Stevens v. Kelley

Decision Date07 December 1886
Citation78 Me. 445,6 A. 868
PartiesSTEVENS v. KELLEY and another.
CourtMaine Supreme Court

On report, upon the allegations in the writ, from supreme judicial court, Waldo county.

The opinion states the facts.

Thompson & Dunton, for plaintiff.

W. H. Fogler, for defendants.

DANFORTH, J. This action is reported upon the allegations in the writ, and for the purposes of this hearing such allegations must be taken as true. It appears that the parties are respectively riparian owners upon a fresh-water, unnavigable stream; the defendants owning a mill below, with a privilege, and a dam which flows the water back upon plaintiffs land, thereby creating a pond which is useful and profitable for cutting ice in the winter season. The defendants' dam has been accustomed thus to flow for more than 30 years. By what title the defendants obtained this right to flow does not appear, and perhaps it is not material. They have it; and as it does appear that the plaintiff is not only a riparian owner, having a title to both the banks, but to the bed of the stream also, it necessarily follows that the defendands' right, in this respect, is one of flowage only. It is alleged in the writ that the defendants have not for several years used their mill, but that they have flowed the water in the summer and early winter; but that when the "ice was forming, and being cut and harvested," they let the water out of the dam by opening the gate and sluiceway, thus causing the ice to fall into the mud, and become spoiled; and this is the act complained of. The allegation that, by flowing in the summer, the plaintiff is prevented from building a dam for his own use, cannot be taken as a substantive cause of action, as is plainly shown by the context. It may be put in to show the motive of the defendants, or as an aggravation of damages; but whether it subserves any useful purpose is not material now, as it cannot be a foundation for, or even an element in, the cause of action.

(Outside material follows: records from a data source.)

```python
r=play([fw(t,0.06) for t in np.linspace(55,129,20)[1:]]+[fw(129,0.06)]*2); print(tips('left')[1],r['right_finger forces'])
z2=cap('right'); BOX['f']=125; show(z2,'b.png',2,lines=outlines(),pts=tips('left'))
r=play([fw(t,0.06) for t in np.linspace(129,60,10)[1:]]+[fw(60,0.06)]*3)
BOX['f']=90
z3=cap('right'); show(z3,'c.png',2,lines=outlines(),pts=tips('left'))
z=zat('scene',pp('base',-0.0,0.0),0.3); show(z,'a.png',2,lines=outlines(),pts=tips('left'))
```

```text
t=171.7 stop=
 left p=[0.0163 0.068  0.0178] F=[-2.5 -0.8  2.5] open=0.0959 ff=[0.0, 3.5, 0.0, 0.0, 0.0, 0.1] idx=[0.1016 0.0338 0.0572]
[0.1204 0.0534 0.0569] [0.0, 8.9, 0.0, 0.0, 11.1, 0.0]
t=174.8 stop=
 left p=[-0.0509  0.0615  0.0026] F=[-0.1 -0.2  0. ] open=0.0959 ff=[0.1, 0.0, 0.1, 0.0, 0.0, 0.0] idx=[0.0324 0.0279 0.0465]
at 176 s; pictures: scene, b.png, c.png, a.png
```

The result of the case must depend upon the rights of the respective parties in the property involved. The defendants' right of flowage, whether obtained by grant, or under the mill act, having been used for more than 30 years with the mill, and, so far as appears, for no other purpose, must be understood to be for the benefit of the mill. Aa such their right to the use of the water thus flowed must be limited by the wants and requirements of the mill, at least in kind. It might perhaps be more or less extensive in quantity, as changes in the mill from time to time might require more or less water; but it could be used for no other purpose. As was said in Crockett v. Millett, 65 Me. 195: "The mill is the principal. The dam is subservient to it." So, too, this use of the water is not unlimited. There are owners above and below whose rights and whose interests are to be regarded. The owner of such an easement is not at liberty to consult his own interests or whims only as to when, or in what quantity, he shall let out the water thus accumulated. Even when rightfully accumulated, he must exercise ordinary care in regard to the interests of riparian owners both above and below in letting it out. Frye v. Moor, 53 Me. 583; Phillips v. Sherman, 64 Me. 174. The plaintiff, as riparian owner above, has fixed and well-defined rights. Among others, not necessary to be noticed in this case, is that of taking ice from the stream, where it flows over his land. Whether this right could have been profitably exercised without the flowing is not a question involved here. With the flowing it can be, and the plaintiff has the right to avail himself of all the improvements made to his property, even by the defendants; nor can the defendants avail themselves of such a right, though created by them. It is not a purpose recognized by law for which a person's land can be appropriated by another, but is a privilege attached to and becomes the property of the plaintiff. This right to take the ice is not a new one, though perhaps a greater importance has become attached to it within the last few years than formerly. It results from and grows out of the title to the bed of the stream, and such right to the use of the water as results therefrom. This right is well settled by authority, as well as by principle. Gould, Waters, § 191; Ham v. Salem, 100 Mass. 350; Paine v. Woods, 108 Mass. 172. The plaintiff's title to the ice must be the same as in the water before...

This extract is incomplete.